Technological cooperation could be another area where India and China can work together in sectors such as renewable energy and information technology to develop global leadership, as they both move into the knowledge economy to support economic growth. China had earlier suggested that its hardware competence and India’s excellence in software can be combined for mutual benefit; we should follow up to see if there is continued Chinese interest in this regard. China is amongst India’s largest trading partners, with an adverse balance in favour of China making it an investment source, particularly for high speed railways.

On strategic issues, it is time to include the navies in the on-going India-China bilateral military exercises and dialogue, as a confidence building measure. This is especially important given the trend of Chinese submarines conducting long-range patrols into the Indian Ocean and seeking to defend trade routes, even as our own ships venture into the South China Sea. Recognising mutual interests in the Indian Ocean and in the South China Sea should also be explored, rather than the chess game that is now going on, which adds to the tensions, and where the real beneficiaries are the countries of the region playing-off India and China against each other.

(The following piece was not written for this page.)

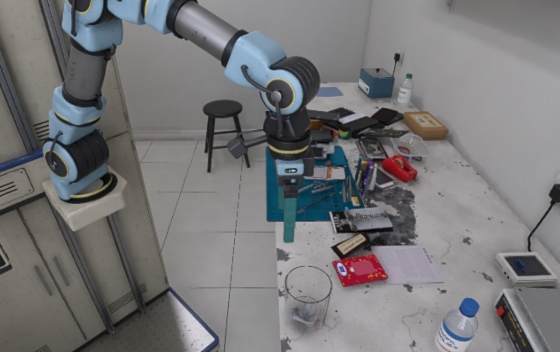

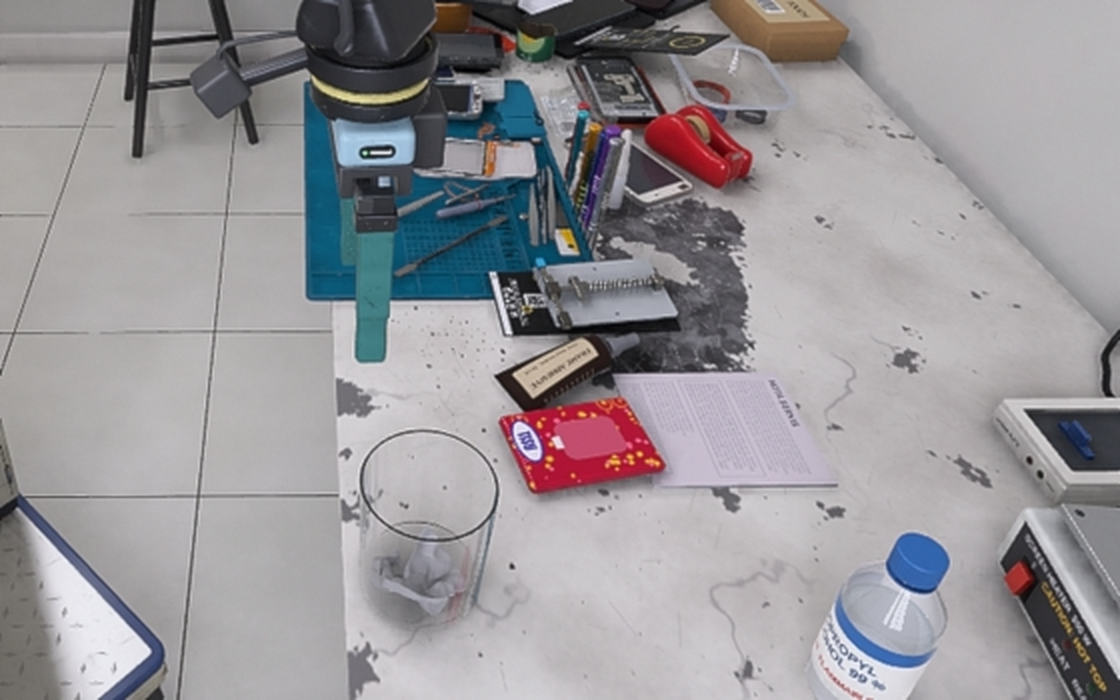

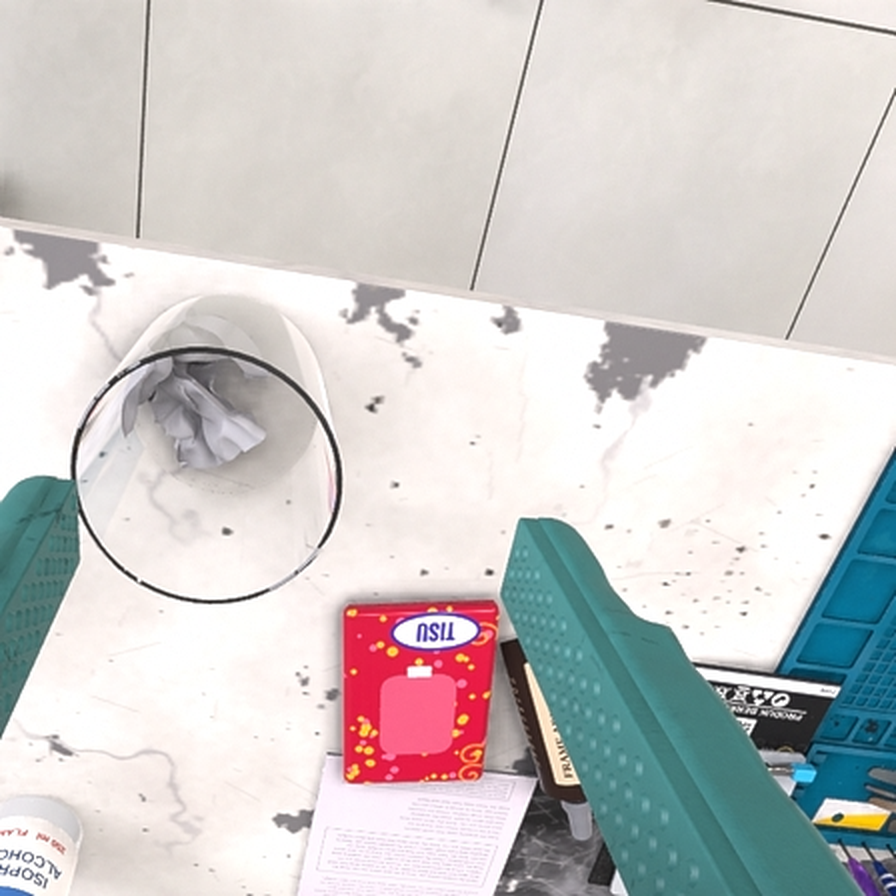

Lastly, we need to boldly move beyond Nehru’s China policy and suggest a time-table to conclude negotiations for demarcating the border in Aksai Chin and recognising the McMahon Line. The border tension is proving expensive for us as we focus on high cost infrastructure development. It is also an aberration in centuries of peaceful existence. As Chinese leaders contemplate how to deal with the perceived “containment and encirclement of China” by the United States in the South China Sea, reliance on and cooperation with India is of high importance for China, and both countries have agreed to pursue the settlement of the boundary question as a ‘strategic objective’.

When Prime Minister Narendra Modi characterised relations with China in terms of moving ahead – “INCH (India and China) towards MILES (Millennium of Exceptional Synergy),”  it reflected the pragmatism of two re-emerging countries with a shared destiny, as they both aspire to be $20 trillion economies in 2050, and both recognise that for that to happen peace and development will be the critical factor.